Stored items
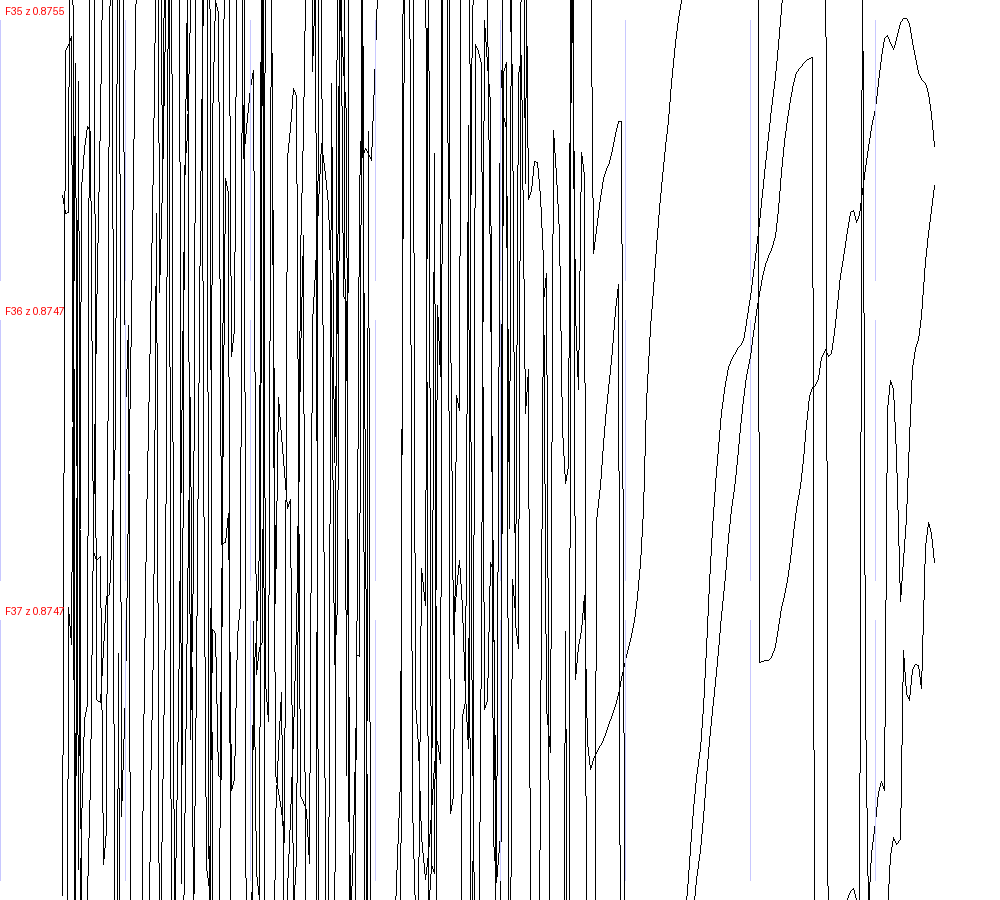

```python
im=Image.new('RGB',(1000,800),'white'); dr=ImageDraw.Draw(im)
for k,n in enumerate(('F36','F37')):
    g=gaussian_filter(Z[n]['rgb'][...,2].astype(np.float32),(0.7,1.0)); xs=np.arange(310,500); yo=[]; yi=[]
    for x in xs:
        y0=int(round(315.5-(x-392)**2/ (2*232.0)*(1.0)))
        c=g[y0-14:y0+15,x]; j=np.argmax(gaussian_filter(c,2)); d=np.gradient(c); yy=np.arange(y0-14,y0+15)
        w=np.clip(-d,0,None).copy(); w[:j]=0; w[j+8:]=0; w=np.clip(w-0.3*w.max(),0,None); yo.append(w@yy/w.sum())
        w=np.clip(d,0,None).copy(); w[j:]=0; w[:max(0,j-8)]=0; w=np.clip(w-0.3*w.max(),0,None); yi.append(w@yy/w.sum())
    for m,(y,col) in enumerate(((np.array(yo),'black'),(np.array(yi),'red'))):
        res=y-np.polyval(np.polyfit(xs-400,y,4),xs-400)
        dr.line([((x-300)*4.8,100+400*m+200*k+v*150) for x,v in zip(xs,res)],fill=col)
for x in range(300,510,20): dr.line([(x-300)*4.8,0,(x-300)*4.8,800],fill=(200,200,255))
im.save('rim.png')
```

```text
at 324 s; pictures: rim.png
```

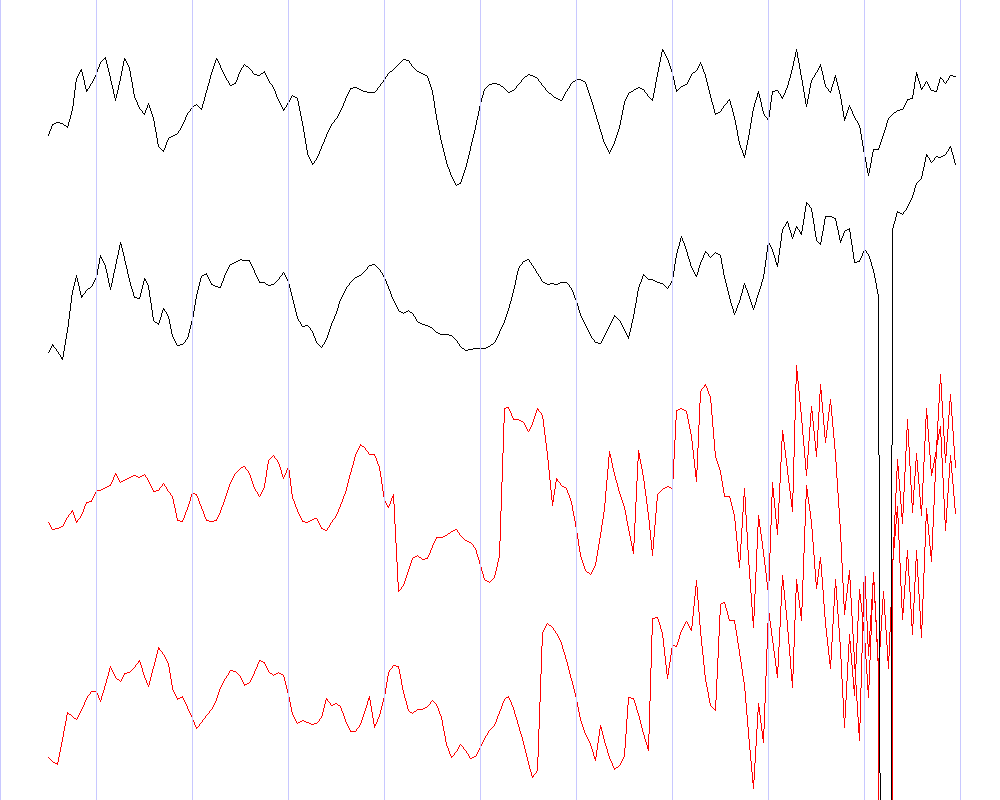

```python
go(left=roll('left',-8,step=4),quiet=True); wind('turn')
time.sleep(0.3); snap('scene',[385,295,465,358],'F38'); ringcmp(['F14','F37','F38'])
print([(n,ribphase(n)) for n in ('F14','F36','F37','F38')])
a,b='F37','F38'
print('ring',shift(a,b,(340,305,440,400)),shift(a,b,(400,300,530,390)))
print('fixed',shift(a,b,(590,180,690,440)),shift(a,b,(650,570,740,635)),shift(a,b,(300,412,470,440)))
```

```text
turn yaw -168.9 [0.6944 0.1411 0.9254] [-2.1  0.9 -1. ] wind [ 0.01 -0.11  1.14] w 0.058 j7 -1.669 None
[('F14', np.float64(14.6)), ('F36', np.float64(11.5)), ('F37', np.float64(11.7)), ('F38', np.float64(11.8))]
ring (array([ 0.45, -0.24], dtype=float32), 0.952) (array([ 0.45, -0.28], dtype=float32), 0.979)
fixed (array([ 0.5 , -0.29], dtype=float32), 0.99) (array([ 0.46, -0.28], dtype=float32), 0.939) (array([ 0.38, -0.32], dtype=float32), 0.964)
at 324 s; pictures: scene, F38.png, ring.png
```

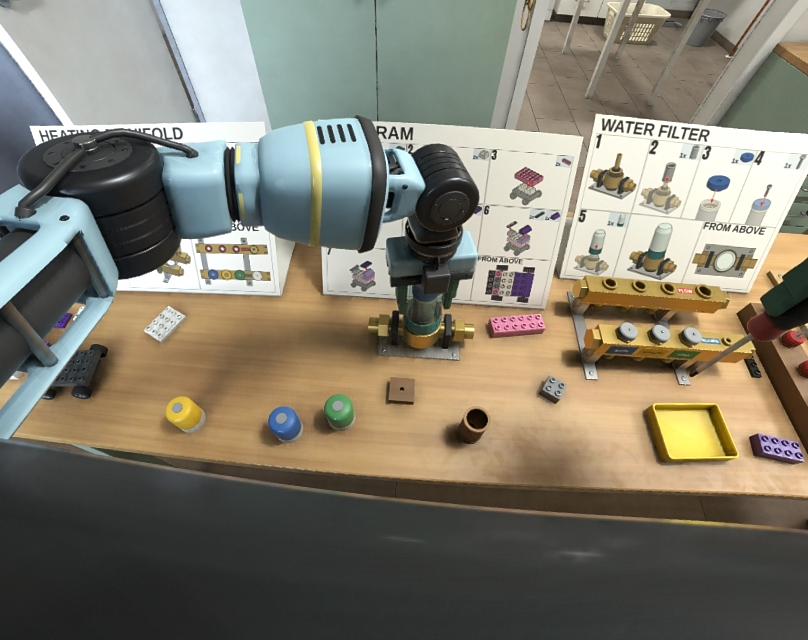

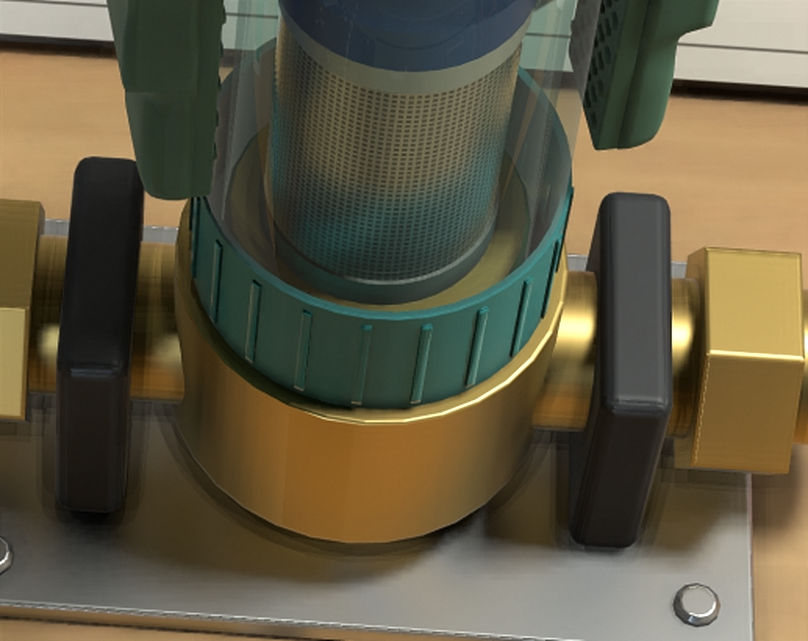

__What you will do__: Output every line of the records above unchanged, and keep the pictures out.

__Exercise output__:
```python
im=Image.new('RGB',(1000,800),'white'); dr=ImageDraw.Draw(im)
for k,n in enumerate(('F36','F37')):
    g=gaussian_filter(Z[n]['rgb'][...,2].astype(np.float32),(0.7,1.0)); xs=np.arange(310,500); yo=[]; yi=[]
    for x in xs:
        y0=int(round(315.5-(x-392)**2/ (2*232.0)*(1.0)))
        c=g[y0-14:y0+15,x]; j=np.argmax(gaussian_filter(c,2)); d=np.gradient(c); yy=np.arange(y0-14,y0+15)
        w=np.clip(-d,0,None).copy(); w[:j]=0; w[j+8:]=0; w=np.clip(w-0.3*w.max(),0,None); yo.append(w@yy/w.sum())
        w=np.clip(d,0,None).copy(); w[j:]=0; w[:max(0,j-8)]=0; w=np.clip(w-0.3*w.max(),0,None); yi.append(w@yy/w.sum())
    for m,(y,col) in enumerate(((np.array(yo),'black'),(np.array(yi),'red'))):
        res=y-np.polyval(np.polyfit(xs-400,y,4),xs-400)
        dr.line([((x-300)*4.8,100+400*m+200*k+v*150) for x,v in zip(xs,res)],fill=col)
for x in range(300,510,20): dr.line([(x-300)*4.8,0,(x-300)*4.8,800],fill=(200,200,255))
im.save('rim.png')
```

```text
at 324 s; pictures: rim.png
```


```python
go(left=roll('left',-8,step=4),quiet=True); wind('turn')
time.sleep(0.3); snap('scene',[385,295,465,358],'F38'); ringcmp(['F14','F37','F38'])
print([(n,ribphase(n)) for n in ('F14','F36','F37','F38')])
a,b='F37','F38'
print('ring',shift(a,b,(340,305,440,400)),shift(a,b,(400,300,530,390)))
print('fixed',shift(a,b,(590,180,690,440)),shift(a,b,(650,570,740,635)),shift(a,b,(300,412,470,440)))
```

```text
turn yaw -168.9 [0.6944 0.1411 0.9254] [-2.1  0.9 -1. ] wind [ 0.01 -0.11  1.14] w 0.058 j7 -1.669 None
[('F14', np.float64(14.6)), ('F36', np.float64(11.5)), ('F37', np.float64(11.7)), ('F38', np.float64(11.8))]
ring (array([ 0.45, -0.24], dtype=float32), 0.952) (array([ 0.45, -0.28], dtype=float32), 0.979)
fixed (array([ 0.5 , -0.29], dtype=float32), 0.99) (array([ 0.46, -0.28], dtype=float32), 0.939) (array([ 0.38, -0.32], dtype=float32), 0.964)
at 324 s; pictures: scene, F38.png, ring.png
```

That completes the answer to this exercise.